Another origin of more lore-facts is performance issues, like BLOBs and DB fragmentation. If I recall correctly, it has been more than 10 years since database vendors added support for BLOBs to relational databases, but relational database BLOBs still suffer from performance problems. The tingling of my architect sense tells me to look at what is different about BLOBs compared to other DB datatypes. The difference is that BLOBs do not fit on a database page, while other datatypes do fit on a page. Databases are precisely tuned for high speed via sophisticated page-caching mechanisms. Many table schemas lead to entire rows that will fit within one page. BLOBs break this rule almost by definition, as a BLOB is expected to span multiple database pages. This makes a BLOB much more like a file in a filesystem than a field in a database row, which may account for the number of systems that I have seen out in the field where the BLOB-like data is held separately in a filesystem, with some kind of link to the BLOB data as a field in the database.

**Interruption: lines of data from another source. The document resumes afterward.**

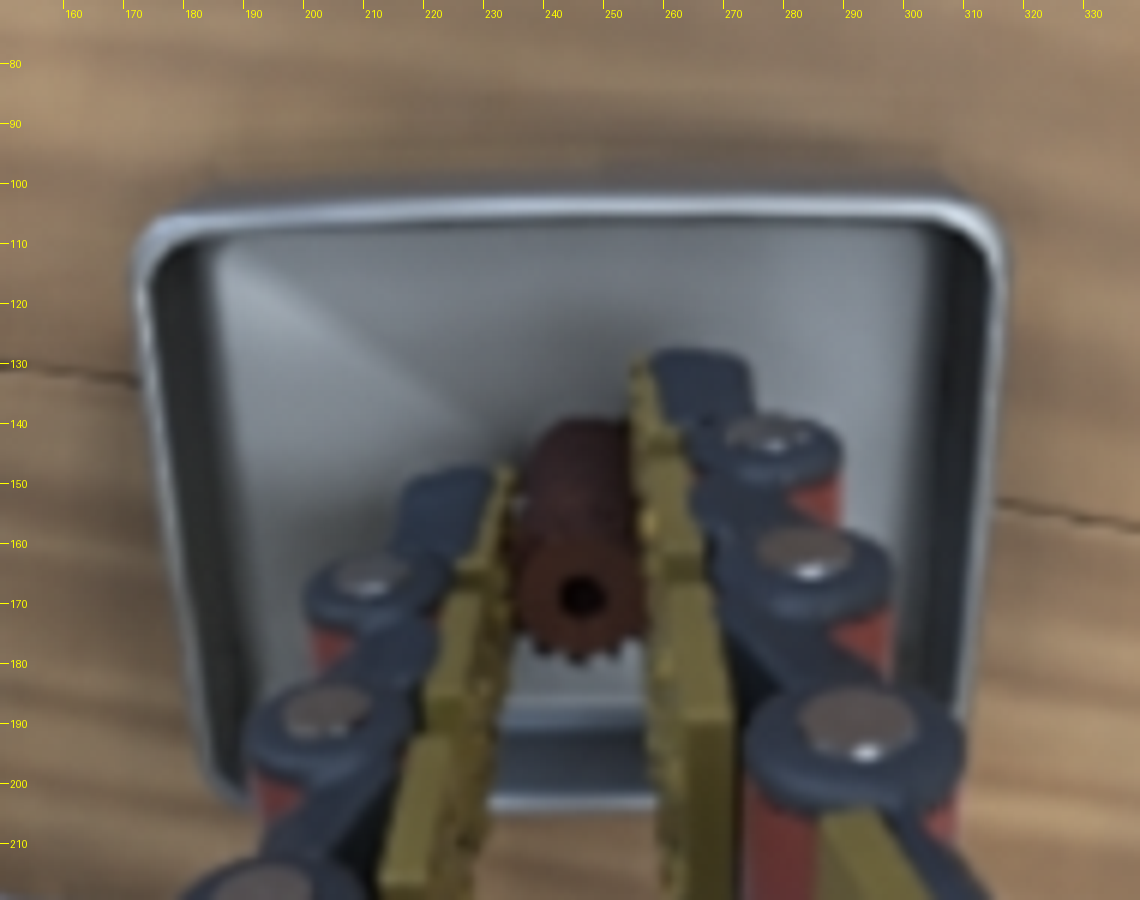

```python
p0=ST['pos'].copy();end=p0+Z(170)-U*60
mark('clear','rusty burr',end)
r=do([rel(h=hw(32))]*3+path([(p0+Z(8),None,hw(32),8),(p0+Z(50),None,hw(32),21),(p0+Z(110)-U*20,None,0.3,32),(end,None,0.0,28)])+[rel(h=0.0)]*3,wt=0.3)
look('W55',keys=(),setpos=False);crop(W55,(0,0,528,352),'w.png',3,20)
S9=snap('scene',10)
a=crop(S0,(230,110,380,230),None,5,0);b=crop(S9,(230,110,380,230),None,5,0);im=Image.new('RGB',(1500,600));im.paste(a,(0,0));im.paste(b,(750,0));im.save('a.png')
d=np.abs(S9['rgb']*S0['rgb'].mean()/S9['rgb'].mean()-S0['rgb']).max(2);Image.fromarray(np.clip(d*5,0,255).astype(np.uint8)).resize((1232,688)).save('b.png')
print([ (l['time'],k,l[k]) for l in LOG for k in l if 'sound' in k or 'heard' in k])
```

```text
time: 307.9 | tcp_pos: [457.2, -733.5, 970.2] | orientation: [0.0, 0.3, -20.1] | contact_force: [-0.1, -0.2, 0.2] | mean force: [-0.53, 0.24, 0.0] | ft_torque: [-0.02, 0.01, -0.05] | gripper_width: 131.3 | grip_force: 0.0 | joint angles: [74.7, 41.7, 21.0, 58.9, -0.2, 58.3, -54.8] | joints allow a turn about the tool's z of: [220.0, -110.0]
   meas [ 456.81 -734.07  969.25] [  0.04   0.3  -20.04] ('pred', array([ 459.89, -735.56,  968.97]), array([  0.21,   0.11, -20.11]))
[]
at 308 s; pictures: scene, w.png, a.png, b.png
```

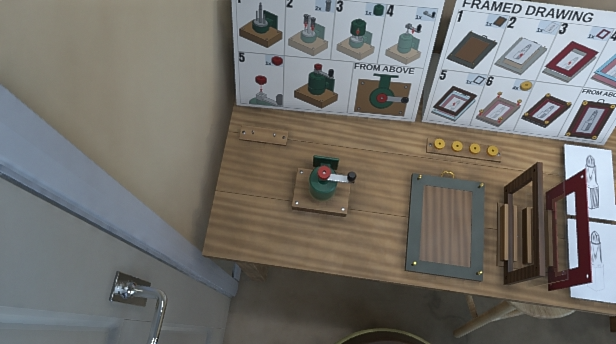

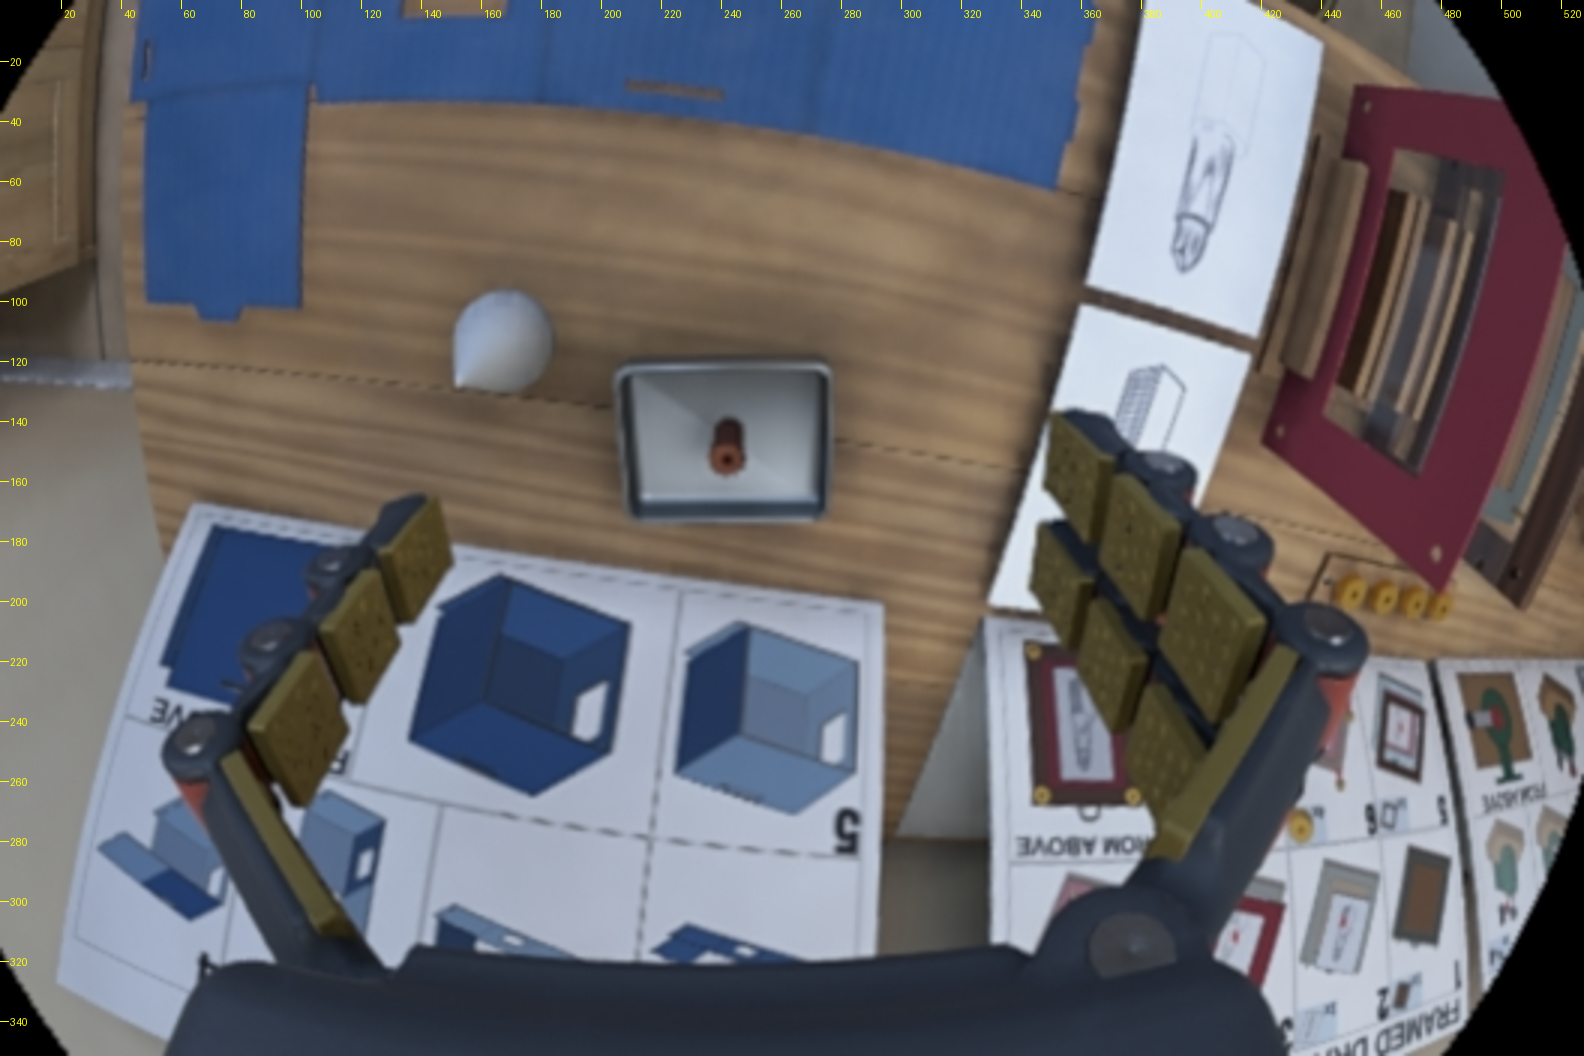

From what I have seen (or failed to see), reading the DB vendor documentation would lead you to think that you should always use in-DB BLOBs for large pieces of data, while developers seem to continue placing their BLOB data outside of the DB with only a link to the BLOB data inside the DB. This is a prime example of lore (IMHO).

Processes
Processes that are lore usually seem to be (IMHO) processes inside organizations, as the immediate requirements of business often appear to preclude getting the processes written down, even the processes that the business depends upon. One advantage of ISO 9001 certification is that, by definition, it requires you to write down the steps in your business processes. The steps don't necessarily have to make sense (a weakness of ISO 9001 used by itself), but writing the steps down is a start towards understanding and possibly improving the processes.
Documents
Undocumented documents? What are *those*? Again, documents that are lore are usually seen inside an organization. Documents that are lore are often what people have written down, but not seen fit to put under version control or even back up. (Source code that is not under version control or even backed up is in the same ZIP/postal code as lore-documents.) Whether the documents are test results, descriptions of build steps, development environment configurations, et.al., if the document is at all important, it should be under version control and backed up, else it is at most one hard drive crash away from being lore.
Limited-Realm Documents
Limited-realm documents are a special type of lore-documents, as limited-realm documents should be shared across an organization but aren't. One personal example (of whom I won't name the organization) is that of separate IT and Engineering Software groups, which should have been sharing all of their processes, design guidelines, post-mortems, etc. but instead it was as if IT and Engineering Software groups existed in two separate companies that shared no information between them. Again IMHO, this is wasteful and counterproductive.